Sebelum dipecat pada 2006 lantaran setahun tak pernah masuk, Sofyan pernah dikirim ke Aceh pada 2004 sebagai anggota tim dai Kamtibmas Polres Depok. Seorang sumber di Polres Depok berpangkat brigadir kepala bercerita, sebelum berangkat ke Aceh, Sofyan sudah memiliki pemahaman agama yang kuat. "Ceramahnya bagus, menggebu-gebu, dan keras sekali dalam menyampaikan kritikan," katanya kemarin.
Dalam perbincangan sehari-hari, sumber ini melanjutkan, Sofyan sering mengutarakan niatnya berjihad. Ia juga kerap mengutarakan kekecewaannya terhadap Amerika Serikat. "Menurut Sofyan, negara-negara luar sudah terlalu banyak melakukan intervensi terhadap Indonesia," kata sang bripka. Perubahan pemikiran Sofyan sangat drastis terjadi setelah bertugas di Aceh. "Ketika di Aceh, dia berubah jadi ekstrem," kata sumber ini.
Kepala Satuan Samapta Polres Depok Komisaris Putu Sumada masih ingat dengan jelas bagaimana sikap Sofyan, yang dinilainya sangat kurang ajar. "Dia enggak hafal Pancasila karena Pancasila menurutnya haram," kata Putu.
Bahkan, Putu melanjutkan, Sofyan juga tak mau mengucapkan Tri Brata dan menganggap pekerjaan polisi sebagai sesuatu yang haram. Atas sikapnya yang lancang tersebut, Putu tak segan menamparnya. Tindakan Putu menampar Sofyan itu pernah memancing protes dari ayah Sofyan. "Ayahnya sempat tak terima, tapi saya bilang, 'Selama (dia) menjadi polisi, maka saya, atasannya, berhak menertibkan dia,'" kata Putu.

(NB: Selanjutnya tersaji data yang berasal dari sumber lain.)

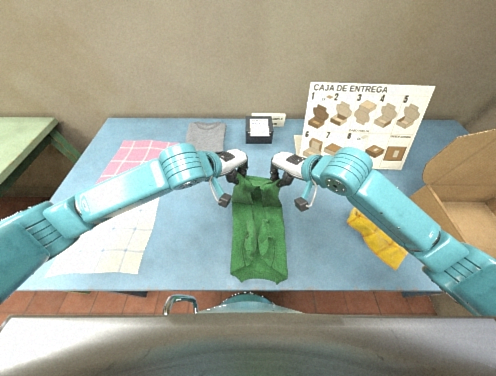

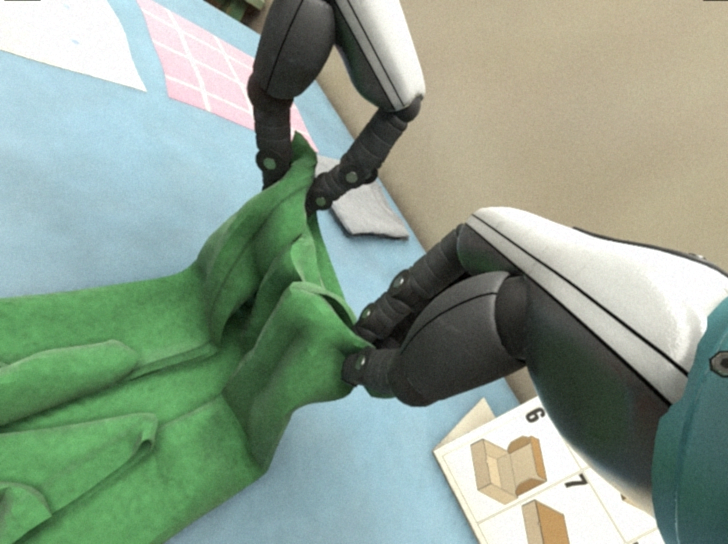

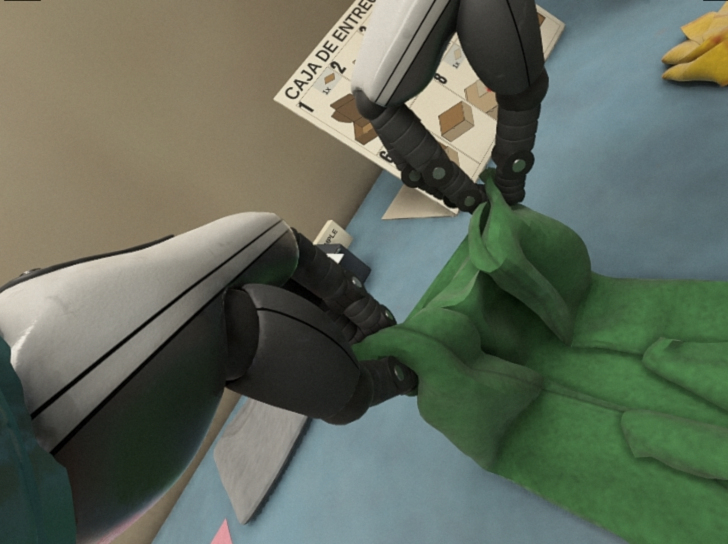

Dengan latar belakang seperti itu, Putu tak terlalu terkejut ketika Sofyan ditangkap oleh Tim Detasemen Khusus 88 Antiteror lantaran hubungannya dengan para tersangka teroris Aceh. "Saya sudah menduga keterlibatannya di aliran itu, cepat atau lambat pasti tertangkap Densus 88," katanya.